Bad Economies Are Fertile Ground For New Media Channels
For almost 80 years, every major economic crisis to hit the U.S. has launched a nascent medium to national prominence. The Great Depression provided the catalyst for radio to evolve as a major communications medium in the 1930s. Television took its place as a national medium during the recession of the mid-1950s. Cable television moved from hotel rooms to homes during the energy crisis and subsequent recessions of the late 1970s and early 1980s. The Internet emerged from the military and academic realms into the mainstream during the 1988 recession. After the 2000 recession, online advertising growth exploded.
So what is it about a lousy economy that creates the perfect environment for the adoption of new media? The answer has more to do with human nature than economics, though there is some of that at work too. It is well understood that people are naturally adverse to change. Organizational and behavioral change only happens when the consequences of not changing exceed the risk associated with the change. So it is not surprising that when consumers are buying and profits are rolling in, corporate marketing organizations have no motive to risk market share or a failed campaign by diverting advertising budgets to emerging media. However, when a recession the magnitude of the one we are currently climbing out of hits, it becomes necessary for all organizations to reassess what is working and what is not.
John Wanamaker, founder of the nation's department-store industry, once lamented, "Half my advertising dollars work, I just don't know which half!" That level of ambiguity is no longer an option in today's new economic reality. Every CMO understands that effective and efficient engagement of consumers capable of buying their companies' product has become the top priority.

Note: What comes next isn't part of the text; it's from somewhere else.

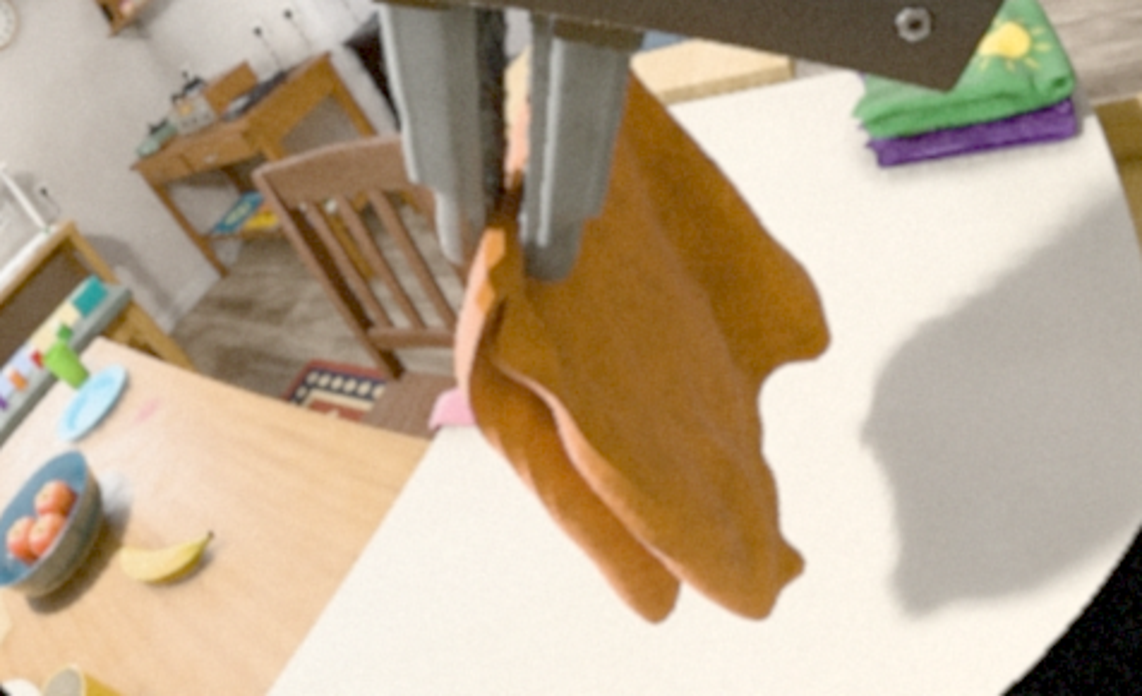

Consumer media consumption trends and technological changes accompanying the current recession portend a much larger shift in the media landscape this time around. Mobile advertising and digital place-based networks, which display content and advertising on screens in public places, are to this era what cable and radio were to years past. They are aimed at targeting consumers during the 44% of the day that consumers are actually awake and out of their homes (source: PQ Media, actively making purchase decisions.

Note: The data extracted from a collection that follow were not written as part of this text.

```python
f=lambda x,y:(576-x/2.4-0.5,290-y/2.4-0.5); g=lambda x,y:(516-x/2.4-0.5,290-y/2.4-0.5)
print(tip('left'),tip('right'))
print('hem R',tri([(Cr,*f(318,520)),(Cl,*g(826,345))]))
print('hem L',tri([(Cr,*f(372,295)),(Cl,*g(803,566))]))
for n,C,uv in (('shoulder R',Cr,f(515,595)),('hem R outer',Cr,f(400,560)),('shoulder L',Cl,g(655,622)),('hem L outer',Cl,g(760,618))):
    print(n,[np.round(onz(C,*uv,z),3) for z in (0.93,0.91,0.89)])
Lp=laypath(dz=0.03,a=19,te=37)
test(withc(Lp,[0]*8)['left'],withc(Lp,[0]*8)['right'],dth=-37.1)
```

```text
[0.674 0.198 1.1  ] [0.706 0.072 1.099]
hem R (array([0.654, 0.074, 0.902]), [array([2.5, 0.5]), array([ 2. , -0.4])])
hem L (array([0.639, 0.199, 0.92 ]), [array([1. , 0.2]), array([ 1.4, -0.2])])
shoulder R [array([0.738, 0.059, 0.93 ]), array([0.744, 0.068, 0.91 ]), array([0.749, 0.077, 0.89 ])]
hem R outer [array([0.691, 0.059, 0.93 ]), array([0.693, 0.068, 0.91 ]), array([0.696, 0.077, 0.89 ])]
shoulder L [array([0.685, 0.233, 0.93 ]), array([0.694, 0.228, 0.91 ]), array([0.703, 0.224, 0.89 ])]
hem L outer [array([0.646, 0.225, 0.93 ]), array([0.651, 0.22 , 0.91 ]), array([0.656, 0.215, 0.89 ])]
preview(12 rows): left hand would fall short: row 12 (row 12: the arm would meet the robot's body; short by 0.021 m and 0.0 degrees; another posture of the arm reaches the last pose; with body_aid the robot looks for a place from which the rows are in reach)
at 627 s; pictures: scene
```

Until recently, the public mainly consumed media in the home during predicable hours like evening prime time. Today, a significant percentage of the public gets its news, information and advertising while on the go. According to a recent Arbitron Out-of-Home Digital Video Display Study, digital place-based media reaches two-thirds (67%) of U.S. residents aged 18 or older each month. These digital place-based networks turn elevators, lobbies, airport terminals and taxis into efficient and effective communication channels for today's marketers. These networks enable advertisers to target very specific audience segments with engaging content that draws attention to their advertising message.

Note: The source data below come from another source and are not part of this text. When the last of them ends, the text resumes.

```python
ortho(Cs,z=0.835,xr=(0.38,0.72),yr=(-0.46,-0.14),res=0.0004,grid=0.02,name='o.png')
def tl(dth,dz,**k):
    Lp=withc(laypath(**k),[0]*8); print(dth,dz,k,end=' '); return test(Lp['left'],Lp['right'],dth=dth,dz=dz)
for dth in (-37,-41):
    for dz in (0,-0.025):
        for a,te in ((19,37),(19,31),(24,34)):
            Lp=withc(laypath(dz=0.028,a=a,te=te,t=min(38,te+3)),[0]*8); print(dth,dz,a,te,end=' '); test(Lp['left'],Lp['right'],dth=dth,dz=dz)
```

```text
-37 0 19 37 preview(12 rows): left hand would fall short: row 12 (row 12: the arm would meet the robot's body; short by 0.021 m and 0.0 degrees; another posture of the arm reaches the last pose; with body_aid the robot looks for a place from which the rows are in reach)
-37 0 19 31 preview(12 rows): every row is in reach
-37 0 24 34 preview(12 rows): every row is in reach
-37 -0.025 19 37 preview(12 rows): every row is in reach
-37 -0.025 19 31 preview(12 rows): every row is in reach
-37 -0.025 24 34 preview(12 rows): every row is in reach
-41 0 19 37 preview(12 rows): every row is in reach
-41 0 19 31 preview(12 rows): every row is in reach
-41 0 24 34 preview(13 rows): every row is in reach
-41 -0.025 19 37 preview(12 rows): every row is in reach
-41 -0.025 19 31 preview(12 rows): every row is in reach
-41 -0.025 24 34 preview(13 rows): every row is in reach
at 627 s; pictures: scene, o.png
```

A poor economy, however, is only one factor setting the stage for the emergence of transformational media. The other critical element that has accompanied the post-recession adoption of new media channels is the availability of third-party audience measurement data. Organizations like the newspaper industry's Audit Bureau of Circulation and broadcast's Nielsen and Arbitron ratings provide objective credibility for circulation and viewership claims.
In digital place-based media, the industry organization OVAB (the Out of Home Video Advertising Bureau) has created guidelines for calculating audience sizes. Over the next several quarters, numerous digital place-based networks will release independent third-party research that will provide advertisers with the equivalent of the broadcast industry commercial ratings, thus setting the stage for widespread adoption of the medium.
Neither digital place-based media nor the recession started the mass media's market share erosion; audiences have been splintering for years into finer and more elusive pieces. In the 1940s, viewers would watch televisions through appliance store windows. When the masses could afford televisions, advertisers followed them into their homes. Today, consumers are on the go and advertisers must engage them out of their homes, on the road, in the air or at the office if they are to prosper in the new economic reality.